Tout juste sacrée aux César, Nina Meurisse replonge et s'invite dans l'univers des marins, rejouant le drame du Bugaled Breizh dans une nouvelle série Arte épatante. Rencontre.
37 secondes, c'est le titre de la série. Et c'est aussi le drame vécu par cinq marins le 15 janvier 2004 au large du Cap Lizard. "Le naufrage du Bugaled Breizh a eu lieu en 37 secondes. Il a fallu 37 secondes pour que leur bateau finisse au fond de la mer..."
Nina Meurisse avoue humblement qu'elle ne connaissait pas l'histoire du chalutier, mystérieusement envoyé par le fond par un événement difficilement explicable il y a 20 ans.
L'actrice césarée fin février (pour L'Histoire de Souleymane) incarne Marie Madec, employée au mareyage local, dont le beau-frère faisait partie de l’équipage du Bugaled Breizh. Marie vit avec la mer, les marins, la pêche, et elle va porter le combat de la vérité devant la justice. Si les personnages ont été inventés, pour garder une part de fiction, toute l'affaire du Bugaled Breizh a réellement eu lieu. "Je ne connaissais absolument rien à cette histoire et j'ai été sciée par sa complexité. Je peux même dire admirative devant l'endurance des familles pour découvrir la vérité, des gens qui n'avaient pourtant pas les codes, ceux de la justice, pour bien comprendre tous les tenants d'une telle affaire. Ils ont eu un courage fou !"
Au fil des six épisodes signés Laure de Butler, réalisatrice de Syndrome E, et couronnés Meilleure série française à Séries Mania il y a quelques jours, Nina Meurisse mène donc la bataille des tribunaux pour comprendre ce qui est arrivé au bateau en ce jour tragique, et raconte en filigrane l'univers des marins, de la pêche et de tout cet écosystème de ce coin de Bretagne.

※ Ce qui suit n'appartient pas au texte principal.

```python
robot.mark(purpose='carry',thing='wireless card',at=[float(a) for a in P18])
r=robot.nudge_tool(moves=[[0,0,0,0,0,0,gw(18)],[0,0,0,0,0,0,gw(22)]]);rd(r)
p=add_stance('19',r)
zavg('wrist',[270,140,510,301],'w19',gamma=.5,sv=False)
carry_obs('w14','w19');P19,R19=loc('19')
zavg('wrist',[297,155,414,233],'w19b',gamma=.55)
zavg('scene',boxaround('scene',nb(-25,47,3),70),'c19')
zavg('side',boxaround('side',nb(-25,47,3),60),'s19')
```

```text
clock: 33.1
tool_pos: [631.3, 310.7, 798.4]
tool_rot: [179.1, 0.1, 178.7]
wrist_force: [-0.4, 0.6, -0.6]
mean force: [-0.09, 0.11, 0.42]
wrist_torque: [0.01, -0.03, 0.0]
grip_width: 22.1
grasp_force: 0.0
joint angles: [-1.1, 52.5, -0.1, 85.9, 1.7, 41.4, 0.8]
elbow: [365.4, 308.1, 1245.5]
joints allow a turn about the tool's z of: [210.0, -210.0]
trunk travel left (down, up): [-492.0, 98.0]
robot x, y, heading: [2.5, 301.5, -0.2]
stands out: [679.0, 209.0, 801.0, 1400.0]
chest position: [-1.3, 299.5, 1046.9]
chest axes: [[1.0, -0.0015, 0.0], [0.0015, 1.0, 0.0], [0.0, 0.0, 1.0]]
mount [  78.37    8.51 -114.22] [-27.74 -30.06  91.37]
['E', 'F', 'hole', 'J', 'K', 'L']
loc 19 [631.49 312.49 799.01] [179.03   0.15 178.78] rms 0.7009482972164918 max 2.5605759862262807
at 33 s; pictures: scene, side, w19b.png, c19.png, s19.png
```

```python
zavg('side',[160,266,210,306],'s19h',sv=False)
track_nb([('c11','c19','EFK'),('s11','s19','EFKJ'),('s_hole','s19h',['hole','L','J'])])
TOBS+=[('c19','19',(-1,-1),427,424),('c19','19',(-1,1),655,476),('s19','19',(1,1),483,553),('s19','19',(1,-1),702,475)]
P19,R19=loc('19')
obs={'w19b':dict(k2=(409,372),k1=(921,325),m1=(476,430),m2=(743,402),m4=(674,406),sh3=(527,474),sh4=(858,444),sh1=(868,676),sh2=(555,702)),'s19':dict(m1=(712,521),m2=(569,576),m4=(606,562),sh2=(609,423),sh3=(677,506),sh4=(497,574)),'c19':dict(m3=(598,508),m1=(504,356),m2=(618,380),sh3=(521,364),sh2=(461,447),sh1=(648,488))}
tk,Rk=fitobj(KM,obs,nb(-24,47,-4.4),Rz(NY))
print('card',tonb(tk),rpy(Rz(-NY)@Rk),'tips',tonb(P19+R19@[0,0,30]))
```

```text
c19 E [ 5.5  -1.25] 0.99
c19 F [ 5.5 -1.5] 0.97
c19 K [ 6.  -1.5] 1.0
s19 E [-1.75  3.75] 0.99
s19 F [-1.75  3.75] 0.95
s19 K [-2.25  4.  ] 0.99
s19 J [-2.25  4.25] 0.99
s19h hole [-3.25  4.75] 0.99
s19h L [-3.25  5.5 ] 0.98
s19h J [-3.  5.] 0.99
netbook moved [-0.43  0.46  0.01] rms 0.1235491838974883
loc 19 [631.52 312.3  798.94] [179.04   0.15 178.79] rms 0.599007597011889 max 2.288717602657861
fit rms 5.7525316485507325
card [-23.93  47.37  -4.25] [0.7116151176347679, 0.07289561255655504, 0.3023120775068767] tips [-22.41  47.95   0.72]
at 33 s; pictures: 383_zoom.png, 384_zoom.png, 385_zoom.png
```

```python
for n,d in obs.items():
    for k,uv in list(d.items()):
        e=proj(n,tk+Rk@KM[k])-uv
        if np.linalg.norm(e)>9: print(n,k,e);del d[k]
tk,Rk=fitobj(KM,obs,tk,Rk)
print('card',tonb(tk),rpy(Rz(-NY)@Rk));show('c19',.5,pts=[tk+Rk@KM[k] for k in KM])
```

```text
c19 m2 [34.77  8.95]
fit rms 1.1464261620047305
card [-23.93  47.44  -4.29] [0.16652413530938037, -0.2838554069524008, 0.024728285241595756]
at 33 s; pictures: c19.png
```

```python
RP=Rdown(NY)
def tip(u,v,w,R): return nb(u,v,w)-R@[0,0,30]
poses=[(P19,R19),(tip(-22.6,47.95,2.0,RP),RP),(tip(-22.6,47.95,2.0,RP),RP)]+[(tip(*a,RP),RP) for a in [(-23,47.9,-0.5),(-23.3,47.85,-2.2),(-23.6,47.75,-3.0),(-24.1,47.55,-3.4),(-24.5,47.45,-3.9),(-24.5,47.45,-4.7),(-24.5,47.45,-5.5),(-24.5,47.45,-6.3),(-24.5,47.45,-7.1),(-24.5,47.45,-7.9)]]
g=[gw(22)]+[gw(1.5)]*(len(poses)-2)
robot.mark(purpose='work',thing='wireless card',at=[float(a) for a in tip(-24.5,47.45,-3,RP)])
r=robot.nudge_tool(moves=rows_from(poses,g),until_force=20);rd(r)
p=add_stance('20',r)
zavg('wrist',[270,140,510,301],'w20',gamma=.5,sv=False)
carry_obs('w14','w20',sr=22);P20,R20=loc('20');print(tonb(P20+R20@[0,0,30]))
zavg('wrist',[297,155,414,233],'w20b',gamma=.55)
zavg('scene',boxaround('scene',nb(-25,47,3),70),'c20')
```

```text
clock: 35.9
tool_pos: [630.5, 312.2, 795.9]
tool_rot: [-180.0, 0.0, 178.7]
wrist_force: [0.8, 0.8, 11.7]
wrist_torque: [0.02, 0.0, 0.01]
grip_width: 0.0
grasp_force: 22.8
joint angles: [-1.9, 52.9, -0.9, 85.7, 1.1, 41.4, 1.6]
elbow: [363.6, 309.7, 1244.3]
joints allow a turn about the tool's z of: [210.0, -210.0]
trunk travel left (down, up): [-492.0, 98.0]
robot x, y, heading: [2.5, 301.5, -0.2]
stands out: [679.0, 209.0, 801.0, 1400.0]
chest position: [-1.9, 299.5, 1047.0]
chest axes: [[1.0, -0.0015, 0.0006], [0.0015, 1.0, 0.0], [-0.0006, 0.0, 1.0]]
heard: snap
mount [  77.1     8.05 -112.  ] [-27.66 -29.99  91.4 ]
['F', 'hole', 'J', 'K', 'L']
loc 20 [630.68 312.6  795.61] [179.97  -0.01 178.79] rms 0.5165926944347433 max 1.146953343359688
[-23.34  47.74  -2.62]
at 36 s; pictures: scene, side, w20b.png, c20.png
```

Car le tournage a eu lieu sur place, au Guilvinec, à la pointe sud-ouest du Finistère Sud, là où était immatriculé le vrai Bugaled Breizh avant le drame. "On a été chaleureusement accueilli sur place. Ils étaient très heureux qu'on puisse ainsi filmer la mer, les marins, sans dédain" se souvient l'actrice originaire de Normandie. "On a passé quatre mois en tournage là-bas, avec eux. On a fait du surf, on a mangé des langoustines, je suis vraiment tombée amoureuse de la Bretagne et on a pu sentir qu'ils étaient heureux qu'on parle de cet événement."
Ce qui a aussi convaincu Nina Meurisse d'accepter la série, c'est justement cette idée que 37 secondes ne soit pas qu'une histoire judiciaire. C'est aussi un drame social qui "met la lumière sur le milieu des marins qu'on ne connaît pas vraiment. C'est un milieu pas souvent dépeint en série, de gens passionnés, sur lequel on a souvent des idées reçues. Malheureusement, les drames font partie de leur métier. Je n'avais pas du tout conscience du danger de travailler sur un chalutier comme ça." Et pour la comédienne qui a cartonné dans La Fièvre l'an dernier sur Canal +, c'est aussi le genre de série qui permet de remettre la figure ouvrière au centre du récit télévisuel. "Et pas de manière caricaturale. Ce ne sont pas des gens qui veulent changer de milieu social. On montre souvent cette classe ouvrière comme voulant absolument grimper à l'échelle sociale, alors que la question ne se pose pas pour eux. Ils sont très bien où ils sont, mais ils demandent seulement la reconnaissance de leur souffrance et une forme de considération, face au mépris qu'ils peuvent ressentir. Je crois que leur bataille était autant pour la vérité que pour être justement considérés."

Reste cette question qui va hanter encore longtemps toute une région : comment le Bugaled Breizh a-t-il pu couler aussi rapidement ? Le jour du naufrage, des sous-marins de l’OTAN étaient en exercice. Alors, le chalutier a-t-il été entraîné par le fond de manière accidentelle ? L'affaire judiciaire a pris fin en 2021 par la justice britannique, qui a conclu à un tragique accident de pêche.
Mais après avoir travaillé sur cette histoire pendant de longs mois, entendu divers témoignages, les scénaristes Anne Landois et Sophie Kovess-Brun se disent convaincues par la thèse du sous-marin, celle que défendent la plupart des familles de victimes. Nina Meurisse, elle, ne prend pas position et estime que "faire une série sur cette histoire, c'est déjà donner à ces gens-là une forme de reconnaissance qu'ils n'ont pas eue à l'époque."
37 secondes, en 6 épisodes, à voir sur Arte.tv et le 3 avril sur Arte.